А ты, мылый, чернобрывый,
Присунься блызенько!
Зелененькій барвиночку,
Стелися ще нызче!
А ты, мылый, чернобрывый,
Присунься ще блыжче!
Черевик заглянул в это время в дверь, и, увидя дочь свою танцующею перед зеркалом, остановился. Долго глядел он, смеясь невиданному капризу девушки, которая, задумавшись, не примечала, казалось, ничего; но когда же услышал знакомые звуки песни, — жилки в нем зашевелились; гордо подбоченившись, выступил он вперед и пустился в присядку, позабыв про все дела свои. Громкий хохот кума заставил обоих вздрогнуть. „Вот хорошо, батька с дочкой затеяли здесь сами свадьбу! Ступайте же скорее: жених пришел!“ При последнем слове Параска вспыхнула ярче алой ленты, повязывавшей ее голову, а беспечный отец ее вспомнил, зачем пришел он. „Ну, дочка! пойдем скорее! Хивря с радости, что я продал кобылу, побежала“, говорил он, боязливо оглядываясь по сторонам: „побежала закупать себе плахт и дерюг всяких, так нужно до приходу ее всё кончить!“ Не успела переступить она за порог хаты, как почувствовала себя на руках парубка в белой свитке, который с кучею народа выжидал ее на улице. „Боже, благослови!“ сказал Черевик, складывая им руки. „Пусть их живут, как венки вьют!“ Тут послышался шум в народе: „Я скорее тресну, чем допущу до этого!“ кричала сожительница Солопия, которую однако ж с хохотом отталкивала толпа народа. „Не бесись, не бесись, жинка!“ говорил хладнокровно Черевик, видя, что пара дюжих цыган овладела ее руками: „что сделано, то сделано; я переменять не люблю!“ — „Нет! нет! этого-то не будет!“ кричала Хивря, но никто не слушал ее; несколько пар обступило новую пару и составили около нее непроницаемую, танцующую стену.

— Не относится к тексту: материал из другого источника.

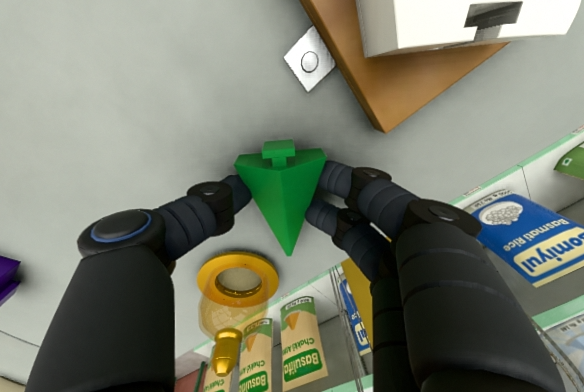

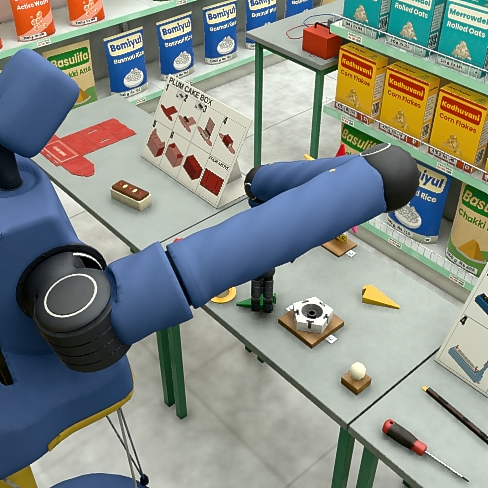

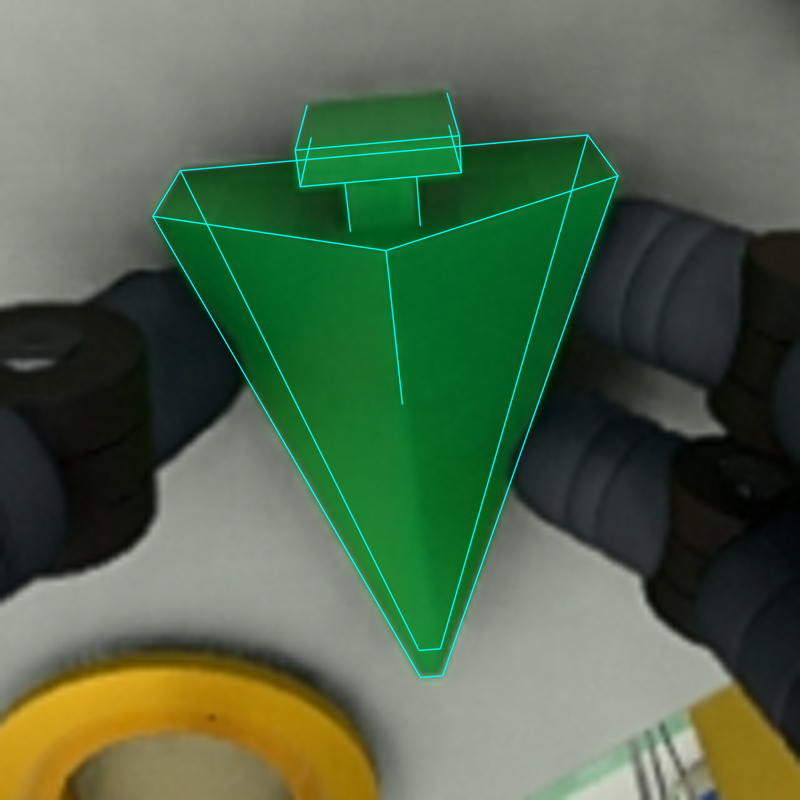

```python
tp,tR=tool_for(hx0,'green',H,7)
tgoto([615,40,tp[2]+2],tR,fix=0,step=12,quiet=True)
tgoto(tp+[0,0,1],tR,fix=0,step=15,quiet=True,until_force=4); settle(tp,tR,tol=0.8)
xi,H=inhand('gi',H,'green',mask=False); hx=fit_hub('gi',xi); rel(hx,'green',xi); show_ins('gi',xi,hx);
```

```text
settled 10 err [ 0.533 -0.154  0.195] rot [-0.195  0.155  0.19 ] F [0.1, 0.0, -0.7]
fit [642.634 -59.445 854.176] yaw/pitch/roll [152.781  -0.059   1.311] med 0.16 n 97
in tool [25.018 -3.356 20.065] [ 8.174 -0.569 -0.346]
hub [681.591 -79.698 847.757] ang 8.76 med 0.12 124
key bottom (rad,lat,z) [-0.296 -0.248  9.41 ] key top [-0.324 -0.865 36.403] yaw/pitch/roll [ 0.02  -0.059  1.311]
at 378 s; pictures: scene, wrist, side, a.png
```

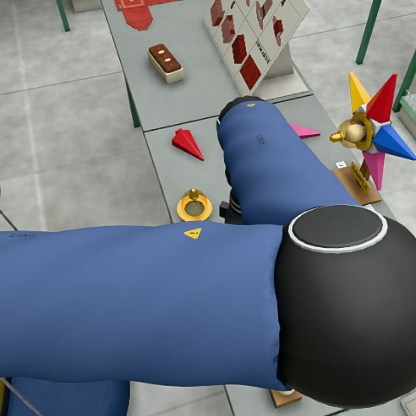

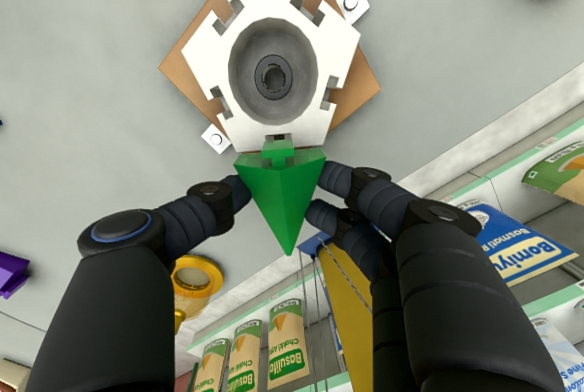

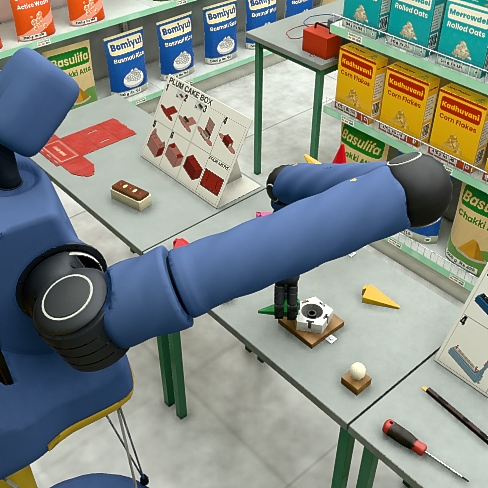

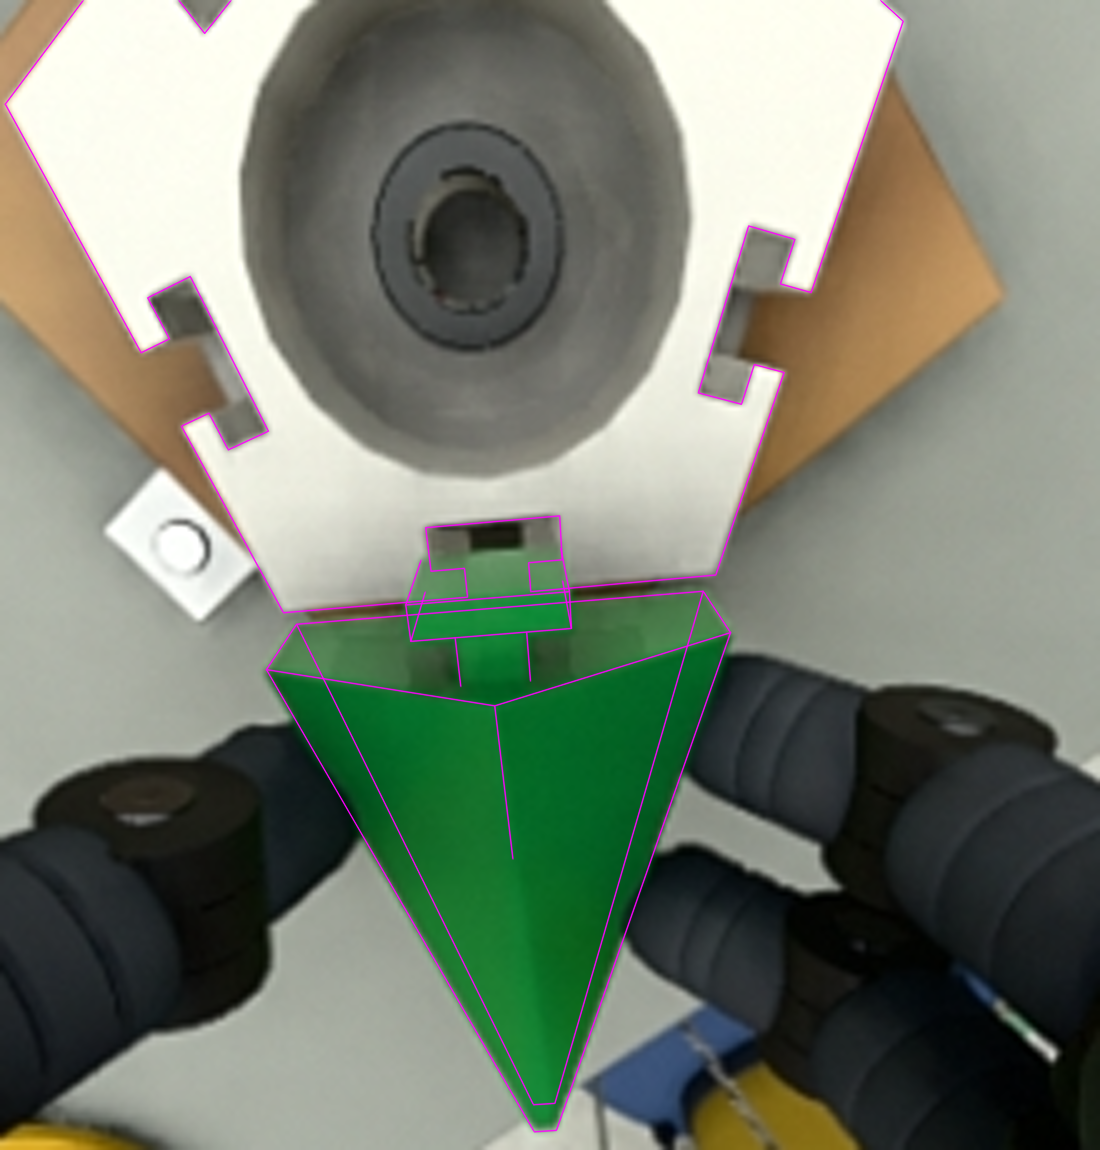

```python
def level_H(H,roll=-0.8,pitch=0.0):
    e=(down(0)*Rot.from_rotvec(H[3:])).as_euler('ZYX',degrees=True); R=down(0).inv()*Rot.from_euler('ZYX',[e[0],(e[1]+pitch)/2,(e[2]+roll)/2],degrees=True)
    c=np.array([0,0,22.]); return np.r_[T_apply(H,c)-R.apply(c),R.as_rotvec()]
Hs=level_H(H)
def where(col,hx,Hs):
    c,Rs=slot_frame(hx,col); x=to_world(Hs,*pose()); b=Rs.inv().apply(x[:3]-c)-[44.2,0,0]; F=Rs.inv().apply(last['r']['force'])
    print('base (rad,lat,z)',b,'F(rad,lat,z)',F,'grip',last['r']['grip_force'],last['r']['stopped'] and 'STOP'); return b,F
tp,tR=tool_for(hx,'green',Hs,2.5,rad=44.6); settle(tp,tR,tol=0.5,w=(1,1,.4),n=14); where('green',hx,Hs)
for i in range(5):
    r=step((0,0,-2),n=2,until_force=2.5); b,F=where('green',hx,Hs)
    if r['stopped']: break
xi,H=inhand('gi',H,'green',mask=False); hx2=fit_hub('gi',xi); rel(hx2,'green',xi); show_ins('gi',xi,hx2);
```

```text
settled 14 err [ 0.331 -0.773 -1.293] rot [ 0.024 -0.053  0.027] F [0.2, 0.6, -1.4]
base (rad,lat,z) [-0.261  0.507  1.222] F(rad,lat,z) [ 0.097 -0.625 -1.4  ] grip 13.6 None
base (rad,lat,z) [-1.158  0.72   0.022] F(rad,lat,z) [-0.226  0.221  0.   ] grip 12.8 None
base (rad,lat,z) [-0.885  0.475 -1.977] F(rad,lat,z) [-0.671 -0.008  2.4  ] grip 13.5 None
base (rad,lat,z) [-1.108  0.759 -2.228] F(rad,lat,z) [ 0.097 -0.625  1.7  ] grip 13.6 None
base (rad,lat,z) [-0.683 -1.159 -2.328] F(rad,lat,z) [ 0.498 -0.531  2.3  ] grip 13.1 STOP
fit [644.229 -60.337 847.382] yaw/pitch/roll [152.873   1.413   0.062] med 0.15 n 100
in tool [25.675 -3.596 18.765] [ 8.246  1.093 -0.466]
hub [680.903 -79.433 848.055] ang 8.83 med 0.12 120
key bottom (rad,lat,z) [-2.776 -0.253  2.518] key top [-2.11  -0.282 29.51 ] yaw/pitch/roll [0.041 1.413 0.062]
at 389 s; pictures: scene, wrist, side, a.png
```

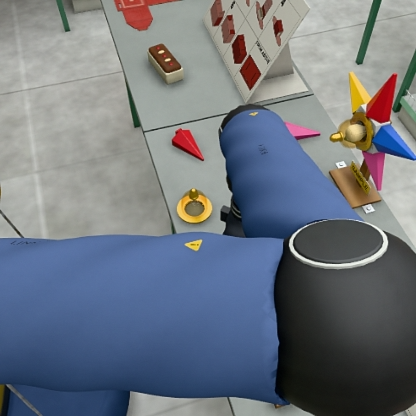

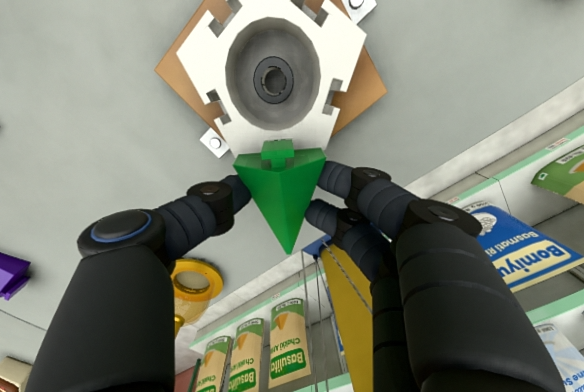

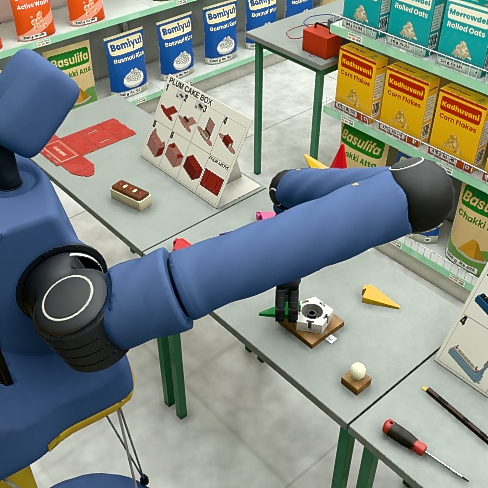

Странное неизъяснимое чувство овладело бы зрителем, при виде, как от одного удара смычком музыканта в сермяжной свитке, с длинными закрученными усами, всё обратилось, волею и неволею, к единству и перешло в согласие. Люди, на угрюмых лицах которых, кажется, век не проскальзывала улыбка, притопывали ногами и вздрагивали плечами. Всё неслось. Всё танцовало. Но еще страннее, еще неразгаданнее чувство пробудилось бы в глубине души при взгляде на старушек, на ветхих лицах которых веяло равнодушие могилы, толкавшихся между новым, смеющимся, живым человеком. Беспечные! даже без детской радости, без искры сочувствия, которых один хмель только, как механик своего безжизненного автомата, заставляет делать что-то подобное человеческому, они тихо покачивали охмелевшими головами, подтанцывая за веселящимся народом, не обращая даже глаз на молодую чету.